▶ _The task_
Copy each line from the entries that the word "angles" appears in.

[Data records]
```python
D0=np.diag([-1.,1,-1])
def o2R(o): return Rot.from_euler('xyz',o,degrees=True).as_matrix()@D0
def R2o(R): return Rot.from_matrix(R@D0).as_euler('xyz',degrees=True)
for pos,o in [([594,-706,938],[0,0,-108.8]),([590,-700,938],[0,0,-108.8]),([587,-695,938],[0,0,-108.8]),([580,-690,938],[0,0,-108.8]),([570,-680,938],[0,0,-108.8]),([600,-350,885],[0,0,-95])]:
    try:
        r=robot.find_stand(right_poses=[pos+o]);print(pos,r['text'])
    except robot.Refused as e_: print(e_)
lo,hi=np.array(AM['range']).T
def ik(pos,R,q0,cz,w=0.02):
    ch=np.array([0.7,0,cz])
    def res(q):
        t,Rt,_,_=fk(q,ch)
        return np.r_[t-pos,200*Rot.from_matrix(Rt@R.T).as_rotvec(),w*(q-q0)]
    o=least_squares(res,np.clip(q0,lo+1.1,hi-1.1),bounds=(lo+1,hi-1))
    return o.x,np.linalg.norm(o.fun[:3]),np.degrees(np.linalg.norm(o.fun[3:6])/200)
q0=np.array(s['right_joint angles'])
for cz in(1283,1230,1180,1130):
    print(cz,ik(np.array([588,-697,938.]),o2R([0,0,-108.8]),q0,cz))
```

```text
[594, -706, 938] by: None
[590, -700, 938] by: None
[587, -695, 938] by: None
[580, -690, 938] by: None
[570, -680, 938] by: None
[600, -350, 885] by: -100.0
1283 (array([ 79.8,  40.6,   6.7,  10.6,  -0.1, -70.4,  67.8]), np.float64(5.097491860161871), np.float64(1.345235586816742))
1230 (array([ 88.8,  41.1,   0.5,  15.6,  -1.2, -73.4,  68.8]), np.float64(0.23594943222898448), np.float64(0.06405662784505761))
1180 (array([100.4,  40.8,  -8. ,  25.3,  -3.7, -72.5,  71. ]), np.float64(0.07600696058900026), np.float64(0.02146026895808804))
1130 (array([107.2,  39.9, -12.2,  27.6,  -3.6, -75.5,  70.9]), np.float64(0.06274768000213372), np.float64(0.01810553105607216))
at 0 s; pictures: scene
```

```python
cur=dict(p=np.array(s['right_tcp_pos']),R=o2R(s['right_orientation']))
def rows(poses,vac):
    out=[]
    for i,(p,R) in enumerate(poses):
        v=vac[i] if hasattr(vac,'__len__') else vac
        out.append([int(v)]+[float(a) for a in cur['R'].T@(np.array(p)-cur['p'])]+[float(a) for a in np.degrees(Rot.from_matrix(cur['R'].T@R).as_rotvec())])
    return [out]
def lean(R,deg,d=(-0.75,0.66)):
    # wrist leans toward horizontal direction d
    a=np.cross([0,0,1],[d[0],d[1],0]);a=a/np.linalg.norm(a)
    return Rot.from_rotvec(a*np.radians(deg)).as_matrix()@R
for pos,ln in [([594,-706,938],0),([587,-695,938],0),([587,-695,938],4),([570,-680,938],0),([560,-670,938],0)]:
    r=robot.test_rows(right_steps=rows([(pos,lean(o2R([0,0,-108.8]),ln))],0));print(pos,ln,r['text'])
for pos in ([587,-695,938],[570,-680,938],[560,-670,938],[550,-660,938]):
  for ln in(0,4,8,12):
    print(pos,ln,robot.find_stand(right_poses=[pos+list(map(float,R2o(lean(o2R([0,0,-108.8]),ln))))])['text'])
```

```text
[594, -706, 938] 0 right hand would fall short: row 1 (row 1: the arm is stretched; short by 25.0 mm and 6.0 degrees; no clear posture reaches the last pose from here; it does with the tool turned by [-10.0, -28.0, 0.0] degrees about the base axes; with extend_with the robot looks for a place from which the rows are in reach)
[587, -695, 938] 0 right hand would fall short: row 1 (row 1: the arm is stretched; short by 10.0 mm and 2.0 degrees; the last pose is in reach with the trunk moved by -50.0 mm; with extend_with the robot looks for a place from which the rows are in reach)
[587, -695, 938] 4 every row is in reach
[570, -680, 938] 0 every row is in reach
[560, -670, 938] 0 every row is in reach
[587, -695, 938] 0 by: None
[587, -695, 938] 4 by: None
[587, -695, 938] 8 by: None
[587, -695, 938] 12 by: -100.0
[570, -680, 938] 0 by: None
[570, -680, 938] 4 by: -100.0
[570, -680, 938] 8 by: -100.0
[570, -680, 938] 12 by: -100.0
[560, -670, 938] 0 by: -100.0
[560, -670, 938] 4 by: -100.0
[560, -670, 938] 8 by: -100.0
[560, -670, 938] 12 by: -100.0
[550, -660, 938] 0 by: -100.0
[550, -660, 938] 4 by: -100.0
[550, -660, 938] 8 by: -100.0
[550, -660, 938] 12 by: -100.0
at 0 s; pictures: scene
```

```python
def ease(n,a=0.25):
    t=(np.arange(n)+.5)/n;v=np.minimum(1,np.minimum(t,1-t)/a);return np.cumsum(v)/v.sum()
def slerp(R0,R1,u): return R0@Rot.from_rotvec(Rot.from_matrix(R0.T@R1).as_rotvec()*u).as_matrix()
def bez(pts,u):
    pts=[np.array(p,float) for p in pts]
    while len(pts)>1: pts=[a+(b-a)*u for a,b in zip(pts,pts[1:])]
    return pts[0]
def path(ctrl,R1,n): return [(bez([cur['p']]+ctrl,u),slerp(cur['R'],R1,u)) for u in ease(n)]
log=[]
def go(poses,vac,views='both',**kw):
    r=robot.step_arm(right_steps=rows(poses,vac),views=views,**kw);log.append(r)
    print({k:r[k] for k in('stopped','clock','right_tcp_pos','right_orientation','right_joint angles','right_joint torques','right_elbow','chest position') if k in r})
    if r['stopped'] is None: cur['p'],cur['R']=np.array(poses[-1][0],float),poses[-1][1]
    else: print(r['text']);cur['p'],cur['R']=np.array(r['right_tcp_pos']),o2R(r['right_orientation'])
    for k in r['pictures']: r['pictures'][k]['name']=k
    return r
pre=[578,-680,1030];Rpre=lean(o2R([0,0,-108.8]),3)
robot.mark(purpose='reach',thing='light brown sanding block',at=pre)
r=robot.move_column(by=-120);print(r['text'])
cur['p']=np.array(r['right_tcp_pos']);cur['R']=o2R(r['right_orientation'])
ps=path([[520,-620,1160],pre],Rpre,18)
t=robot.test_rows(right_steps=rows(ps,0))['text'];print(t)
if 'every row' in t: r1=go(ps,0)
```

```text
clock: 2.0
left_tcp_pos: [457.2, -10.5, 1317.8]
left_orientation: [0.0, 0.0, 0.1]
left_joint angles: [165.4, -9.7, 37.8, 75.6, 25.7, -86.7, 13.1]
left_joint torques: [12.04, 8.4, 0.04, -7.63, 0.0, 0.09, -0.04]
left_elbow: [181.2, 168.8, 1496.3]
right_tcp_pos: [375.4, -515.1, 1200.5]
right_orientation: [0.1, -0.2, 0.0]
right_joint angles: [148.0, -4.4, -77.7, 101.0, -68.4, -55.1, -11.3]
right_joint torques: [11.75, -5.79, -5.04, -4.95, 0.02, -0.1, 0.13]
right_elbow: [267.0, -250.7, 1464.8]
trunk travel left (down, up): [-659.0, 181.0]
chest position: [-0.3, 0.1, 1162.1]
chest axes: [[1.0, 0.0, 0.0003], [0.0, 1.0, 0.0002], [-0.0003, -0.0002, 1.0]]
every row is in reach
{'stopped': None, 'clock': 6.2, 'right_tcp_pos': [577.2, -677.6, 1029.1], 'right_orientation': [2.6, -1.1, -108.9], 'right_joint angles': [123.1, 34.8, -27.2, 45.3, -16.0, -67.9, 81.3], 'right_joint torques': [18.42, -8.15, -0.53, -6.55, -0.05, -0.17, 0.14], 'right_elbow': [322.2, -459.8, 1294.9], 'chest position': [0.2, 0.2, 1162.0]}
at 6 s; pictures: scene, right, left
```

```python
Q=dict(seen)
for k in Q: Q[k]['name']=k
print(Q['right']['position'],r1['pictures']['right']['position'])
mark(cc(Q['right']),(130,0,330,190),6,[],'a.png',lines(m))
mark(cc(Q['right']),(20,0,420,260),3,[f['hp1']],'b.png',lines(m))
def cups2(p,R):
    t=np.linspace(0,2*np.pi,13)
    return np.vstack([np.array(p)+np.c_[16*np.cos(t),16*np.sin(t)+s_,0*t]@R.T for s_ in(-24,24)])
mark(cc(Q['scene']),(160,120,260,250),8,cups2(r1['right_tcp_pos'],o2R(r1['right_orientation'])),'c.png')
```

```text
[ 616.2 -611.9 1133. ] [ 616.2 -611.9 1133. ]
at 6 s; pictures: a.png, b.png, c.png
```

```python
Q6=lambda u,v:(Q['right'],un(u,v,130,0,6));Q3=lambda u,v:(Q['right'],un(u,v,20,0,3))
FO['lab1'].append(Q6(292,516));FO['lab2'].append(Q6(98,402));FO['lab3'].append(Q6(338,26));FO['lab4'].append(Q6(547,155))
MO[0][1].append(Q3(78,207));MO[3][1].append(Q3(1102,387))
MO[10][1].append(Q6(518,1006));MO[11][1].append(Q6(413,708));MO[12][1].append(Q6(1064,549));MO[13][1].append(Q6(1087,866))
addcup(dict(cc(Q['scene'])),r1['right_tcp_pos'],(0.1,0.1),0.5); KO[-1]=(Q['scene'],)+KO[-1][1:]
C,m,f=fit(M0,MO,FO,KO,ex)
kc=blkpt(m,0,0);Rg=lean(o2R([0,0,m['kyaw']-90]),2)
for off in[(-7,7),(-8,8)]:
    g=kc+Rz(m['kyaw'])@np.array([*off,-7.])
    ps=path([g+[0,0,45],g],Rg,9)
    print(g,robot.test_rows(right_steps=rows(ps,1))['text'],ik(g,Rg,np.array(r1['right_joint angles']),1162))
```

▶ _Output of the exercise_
q0=np.array(s['right_joint angles'])
    print({k:r[k] for k in('stopped','clock','right_tcp_pos','right_orientation','right_joint angles','right_joint torques','right_elbow','chest position') if k in r})
left_joint angles: [165.4, -9.7, 37.8, 75.6, 25.7, -86.7, 13.1]
right_joint angles: [148.0, -4.4, -77.7, 101.0, -68.4, -55.1, -11.3]
{'stopped': None, 'clock': 6.2, 'right_tcp_pos': [577.2, -677.6, 1029.1], 'right_orientation': [2.6, -1.1, -108.9], 'right_joint angles': [123.1, 34.8, -27.2, 45.3, -16.0, -67.9, 81.3], 'right_joint torques': [18.42, -8.15, -0.53, -6.55, -0.05, -0.17, 0.14], 'right_elbow': [322.2, -459.8, 1294.9], 'chest position': [0.2, 0.2, 1162.0]}
    print(g,robot.test_rows(right_steps=rows(ps,1))['text'],ik(g,Rg,np.array(r1['right_joint angles']),1162))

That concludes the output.